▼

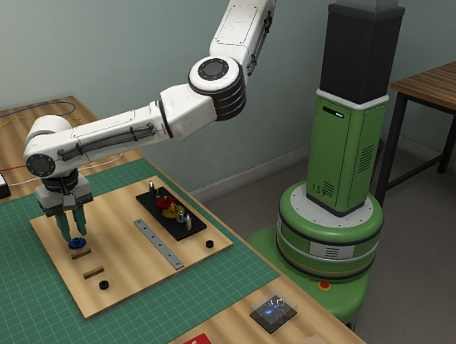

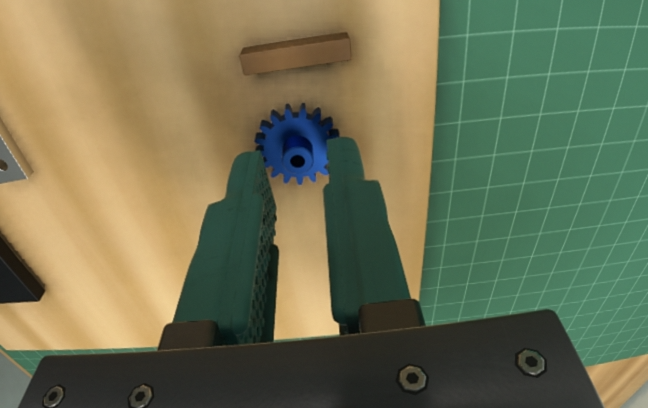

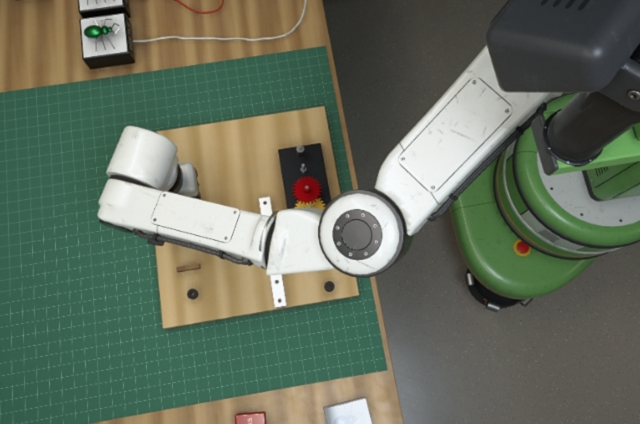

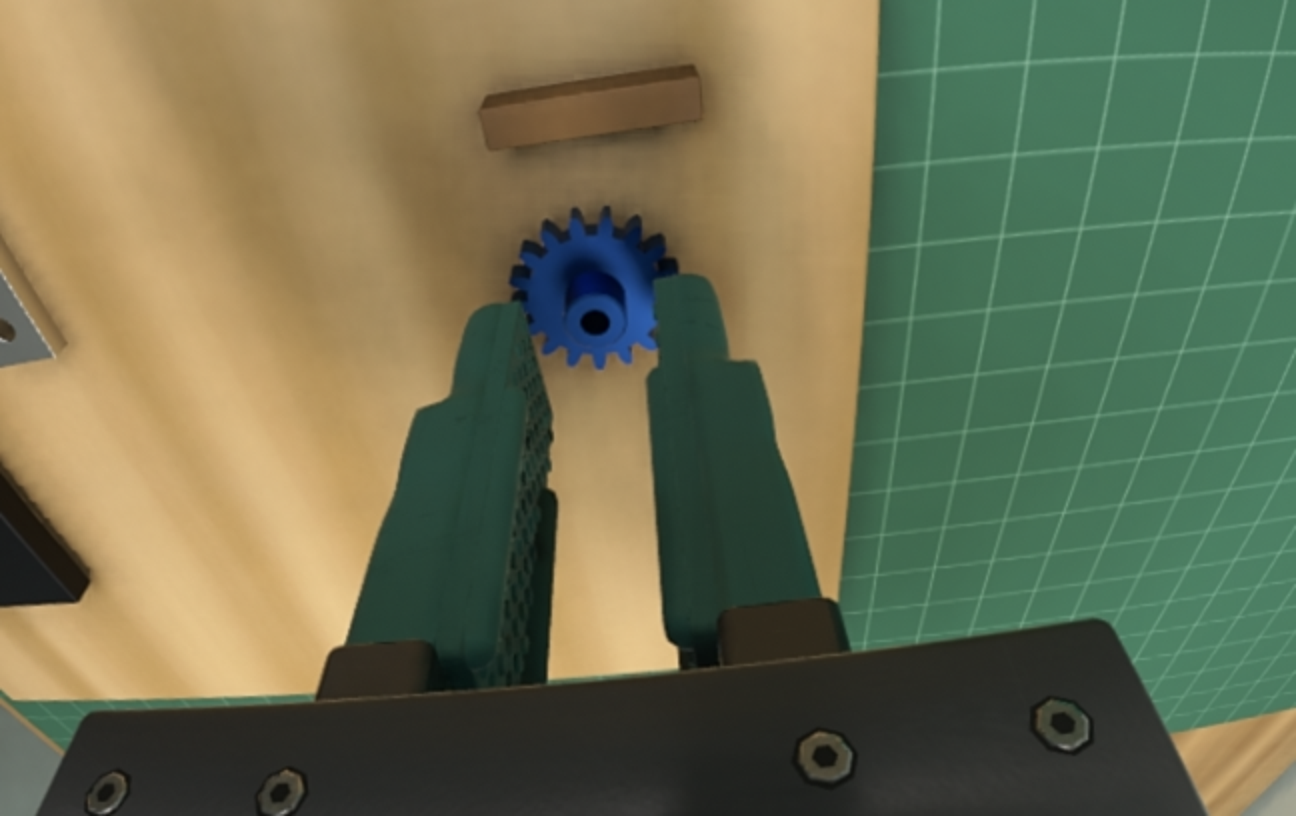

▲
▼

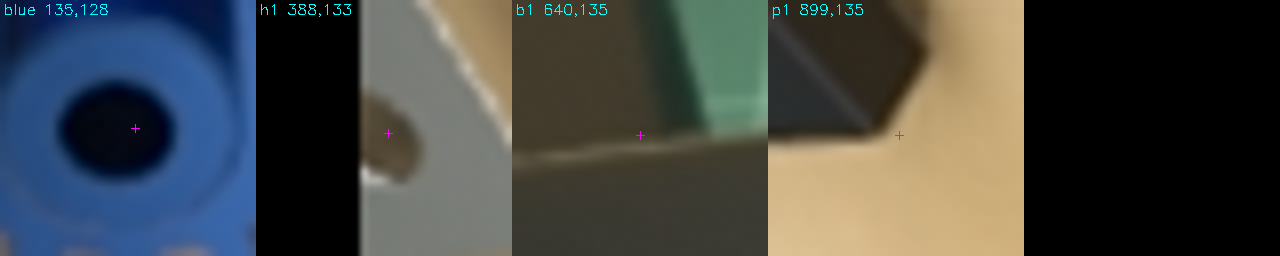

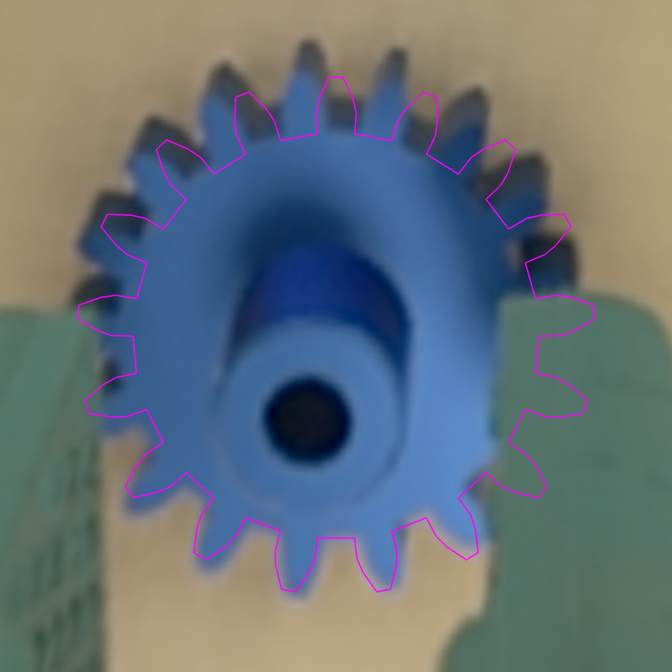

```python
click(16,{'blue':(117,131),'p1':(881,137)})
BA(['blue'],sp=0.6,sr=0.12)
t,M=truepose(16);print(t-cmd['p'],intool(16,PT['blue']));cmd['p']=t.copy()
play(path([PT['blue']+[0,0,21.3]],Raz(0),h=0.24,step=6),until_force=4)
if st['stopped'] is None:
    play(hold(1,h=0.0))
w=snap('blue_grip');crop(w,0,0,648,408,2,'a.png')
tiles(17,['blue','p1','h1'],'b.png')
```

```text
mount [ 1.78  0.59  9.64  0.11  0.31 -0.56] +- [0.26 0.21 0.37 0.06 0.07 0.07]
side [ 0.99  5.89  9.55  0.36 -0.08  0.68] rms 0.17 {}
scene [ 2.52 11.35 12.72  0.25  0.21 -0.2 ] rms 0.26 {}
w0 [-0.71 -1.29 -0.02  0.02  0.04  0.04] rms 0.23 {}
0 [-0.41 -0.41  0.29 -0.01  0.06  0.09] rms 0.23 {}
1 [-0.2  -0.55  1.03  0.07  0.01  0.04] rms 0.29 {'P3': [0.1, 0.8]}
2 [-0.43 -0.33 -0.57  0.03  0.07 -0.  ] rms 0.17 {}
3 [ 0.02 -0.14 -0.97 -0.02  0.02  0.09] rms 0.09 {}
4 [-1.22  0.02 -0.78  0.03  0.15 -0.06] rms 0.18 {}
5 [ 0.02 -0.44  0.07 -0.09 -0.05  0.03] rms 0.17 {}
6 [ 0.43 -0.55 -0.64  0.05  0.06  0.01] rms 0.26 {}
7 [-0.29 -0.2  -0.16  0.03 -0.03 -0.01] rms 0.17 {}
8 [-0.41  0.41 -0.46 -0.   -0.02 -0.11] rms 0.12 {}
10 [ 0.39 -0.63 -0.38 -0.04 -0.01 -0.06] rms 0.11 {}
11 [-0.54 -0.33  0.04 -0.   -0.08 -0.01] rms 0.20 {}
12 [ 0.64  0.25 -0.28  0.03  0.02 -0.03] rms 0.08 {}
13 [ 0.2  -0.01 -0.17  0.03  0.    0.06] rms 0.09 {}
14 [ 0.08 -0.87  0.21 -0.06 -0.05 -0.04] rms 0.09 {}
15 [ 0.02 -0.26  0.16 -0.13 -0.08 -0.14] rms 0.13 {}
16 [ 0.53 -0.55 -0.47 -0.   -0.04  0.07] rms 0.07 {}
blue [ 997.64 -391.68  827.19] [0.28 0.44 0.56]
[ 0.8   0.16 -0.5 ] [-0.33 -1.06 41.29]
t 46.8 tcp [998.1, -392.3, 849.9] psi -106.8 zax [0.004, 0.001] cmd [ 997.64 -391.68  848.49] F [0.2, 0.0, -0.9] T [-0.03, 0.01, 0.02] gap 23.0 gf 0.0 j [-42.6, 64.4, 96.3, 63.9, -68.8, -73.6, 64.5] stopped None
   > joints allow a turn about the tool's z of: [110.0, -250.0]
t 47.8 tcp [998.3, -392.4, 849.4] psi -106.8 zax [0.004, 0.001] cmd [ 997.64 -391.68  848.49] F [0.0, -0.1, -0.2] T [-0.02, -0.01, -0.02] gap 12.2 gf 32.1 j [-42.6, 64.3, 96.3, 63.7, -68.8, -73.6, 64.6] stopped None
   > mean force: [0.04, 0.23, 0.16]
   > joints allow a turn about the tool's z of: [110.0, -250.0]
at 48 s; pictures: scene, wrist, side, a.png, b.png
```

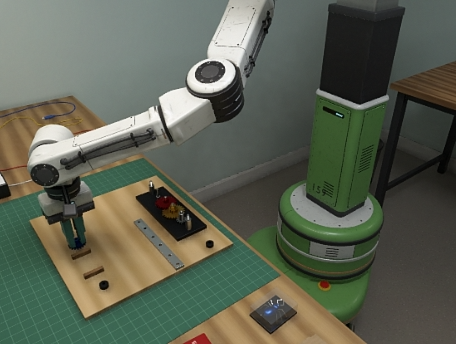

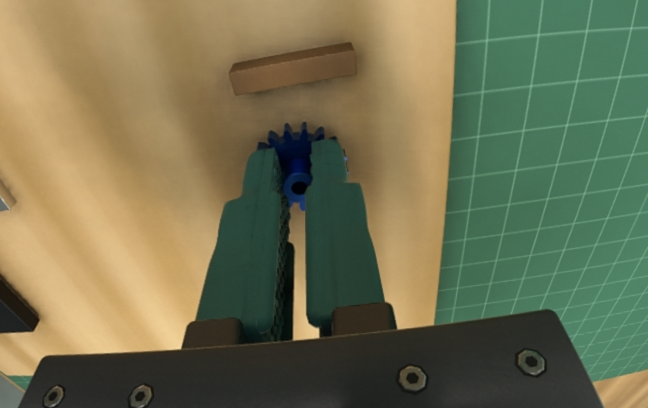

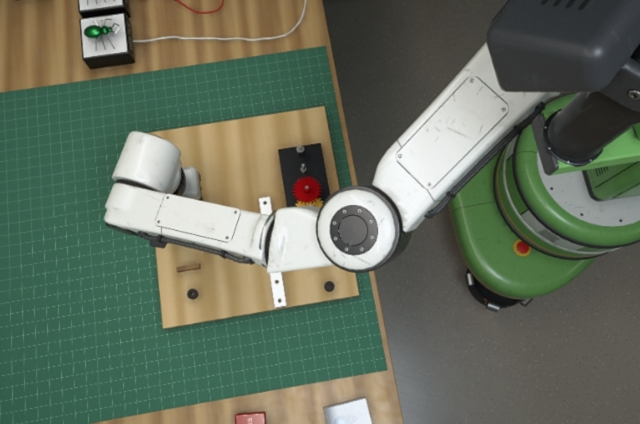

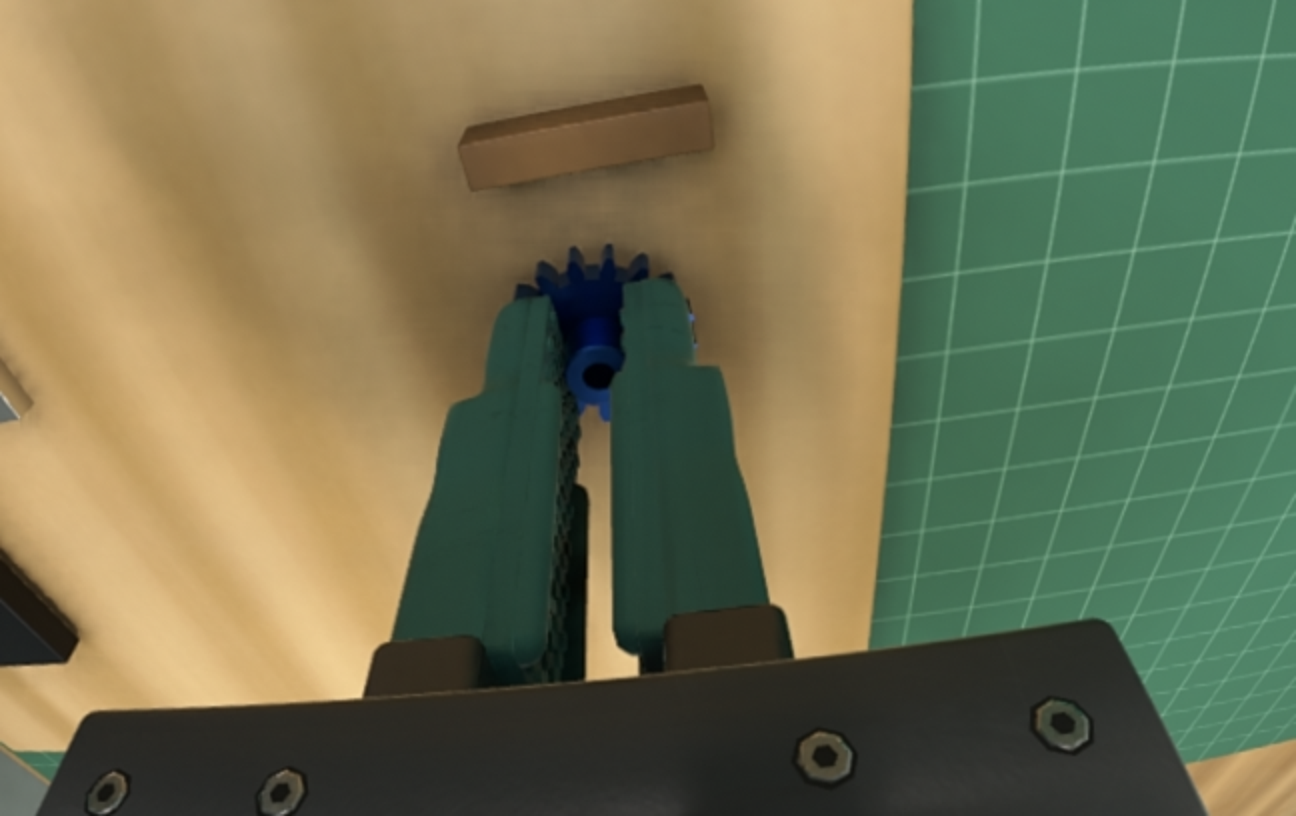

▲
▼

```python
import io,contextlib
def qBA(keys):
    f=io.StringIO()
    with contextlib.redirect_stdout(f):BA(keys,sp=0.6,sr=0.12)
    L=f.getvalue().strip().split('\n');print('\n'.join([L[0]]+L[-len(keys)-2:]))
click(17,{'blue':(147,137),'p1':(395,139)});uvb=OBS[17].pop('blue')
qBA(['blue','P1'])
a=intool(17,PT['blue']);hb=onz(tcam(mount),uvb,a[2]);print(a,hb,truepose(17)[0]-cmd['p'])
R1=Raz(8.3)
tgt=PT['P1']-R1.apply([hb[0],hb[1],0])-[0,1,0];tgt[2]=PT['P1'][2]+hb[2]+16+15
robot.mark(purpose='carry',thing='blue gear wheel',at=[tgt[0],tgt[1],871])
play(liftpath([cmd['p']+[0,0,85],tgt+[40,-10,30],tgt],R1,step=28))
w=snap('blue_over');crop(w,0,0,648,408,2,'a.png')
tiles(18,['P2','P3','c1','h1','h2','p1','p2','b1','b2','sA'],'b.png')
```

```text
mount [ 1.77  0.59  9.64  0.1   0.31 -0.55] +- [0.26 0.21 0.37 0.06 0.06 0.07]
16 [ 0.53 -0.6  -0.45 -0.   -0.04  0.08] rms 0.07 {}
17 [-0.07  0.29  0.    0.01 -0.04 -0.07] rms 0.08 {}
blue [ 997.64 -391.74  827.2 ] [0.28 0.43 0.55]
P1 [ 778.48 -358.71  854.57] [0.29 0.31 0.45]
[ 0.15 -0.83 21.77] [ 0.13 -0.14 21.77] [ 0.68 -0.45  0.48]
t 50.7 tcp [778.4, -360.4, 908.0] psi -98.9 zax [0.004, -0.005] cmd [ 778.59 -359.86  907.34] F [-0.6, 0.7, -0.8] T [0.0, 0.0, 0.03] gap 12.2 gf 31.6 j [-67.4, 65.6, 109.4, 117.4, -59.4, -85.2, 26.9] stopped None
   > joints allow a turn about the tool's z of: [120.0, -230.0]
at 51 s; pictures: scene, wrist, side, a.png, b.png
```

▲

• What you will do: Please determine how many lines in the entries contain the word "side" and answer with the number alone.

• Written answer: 3